La régulation du stationnement est un levier essentiel des politiques d’aménagement de l’espace public urbain. Les choix en la matière peuvent ainsi refléter des conceptions radicalement différentes de l’organisation de la mobilité à l’échelle d’une agglomération. Est-il préférable de créer de grands parkings publics ou privés en centre-ville ou, à l’inverse, de multiplier les parcs relais en périphérie assurant des correspondances avec les transports collectifs ? La première option a pour vocation de faciliter l’accès automobile en zone urbaine dense, la seconde privilégie les déplacements à pied et en transports en commun. On mesure à travers cet exemple combien les liens entre urbanisme et stationnement peuvent influer sur le bien-être et le vivre ensemble en ville.

Aujourd’hui, ce sont les collectivités territoriales des grandes agglomérations françaises qui organisent le stationnement au sein de leur circonscription, en s’efforçant de tenir les deux bouts de la chaîne. D’une part, elles s’attachent à développer les moyens de transports alternatifs à la voiture individuelle – systèmes d’autopartage et vélos en libre-service, notamment – de manière à optimiser l’utilisation de l’espace public. D’autre part, elles s’emploient à faciliter les activités de logistique urbaine, à savoir les services de livraison et les déplacements professionnels, afin de soutenir le développement économique de leur agglomération.
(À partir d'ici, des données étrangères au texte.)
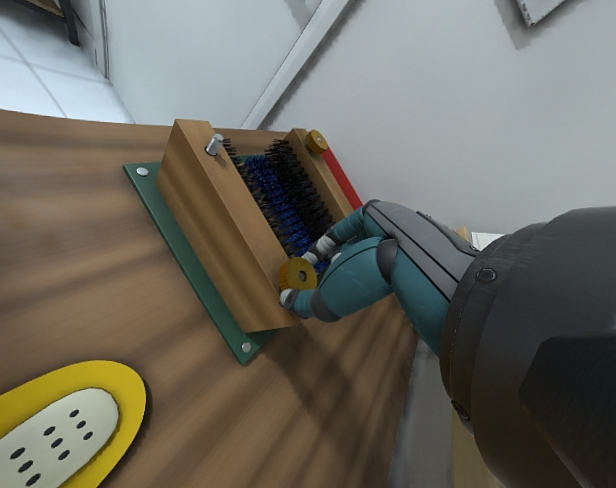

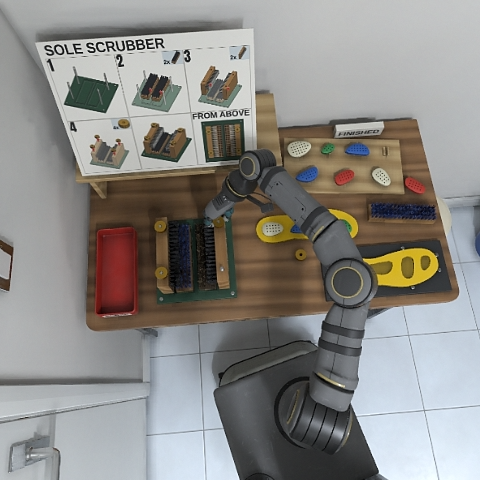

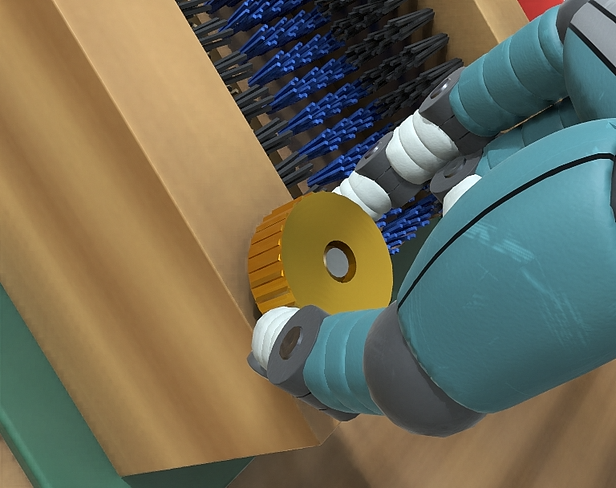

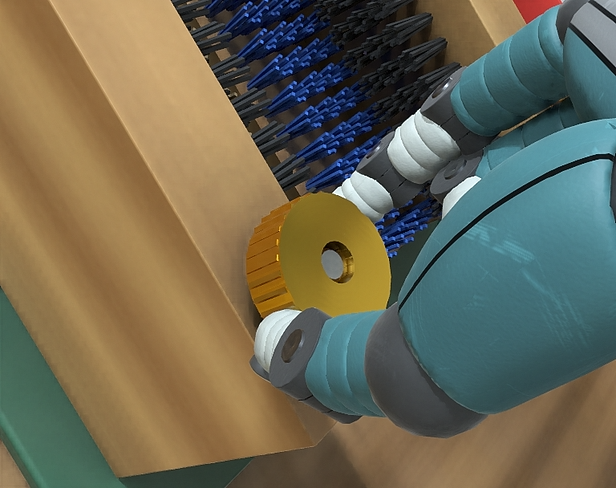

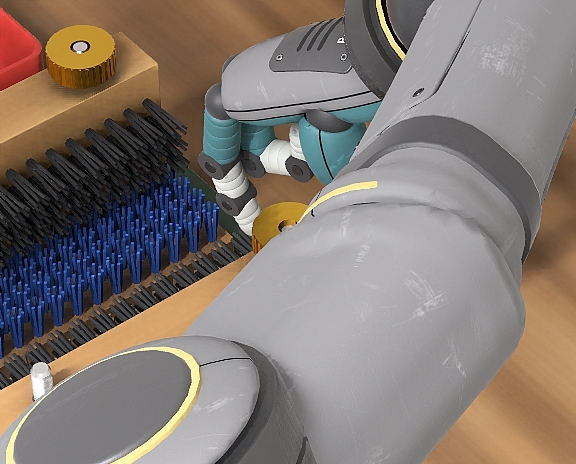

La définition d’une politique du stationnement coordonnée renforcerait ces actions et répondrait ainsi aux ambitions des collectivités territoriales. Elle aurait pour but de rétablir une triple cohérence : cohérence entre les objectifs d’urbanisme et les objectifs de déplacement, cohérence spatiale entre les communes d’une même agglomération, cohérence enfin entre stationnement public et privé. Placée sous l’autorité des élus locaux, cette politique du stationnement ne manquerait pas de champs d’actions concrètes : déterminer les besoins publics et privés adaptés à chaque quartier, étudier les dispositifs techniques réglementaires et tarifaires appropriés, organiser un système d’observation et de suivi, aménager et entretenir les installations techniques, contrôler le stationnement public sur voirie et hors voirie, informer les usagers…

En prenant en compte tous les usages de l’espace par les véhicules, une telle politique permettrait d’articuler l’organisation des déplacements et le partage de l’espace public urbain. Elle contribuerait ainsi aux objectifs des politiques de déplacements urbains, dans leurs dimensions économiques (efficacité des échanges), sociales (qualité de l’espace urbain) et environnementales (qualité de l’air). Le rapport propose de confier la définition de cette politique du stationnement aux autorités organisatrices d’aménagement et de mobilité, ainsi qu’à la commune pour les aspects relatifs à la voirie. La réussite de cette politique dépendrait également des moyens techniques et juridiques déployés pour assurer le suivi permanent de l’utilisation de l’espace urbain par les véhicules et pour contrôler le respect des règles locales.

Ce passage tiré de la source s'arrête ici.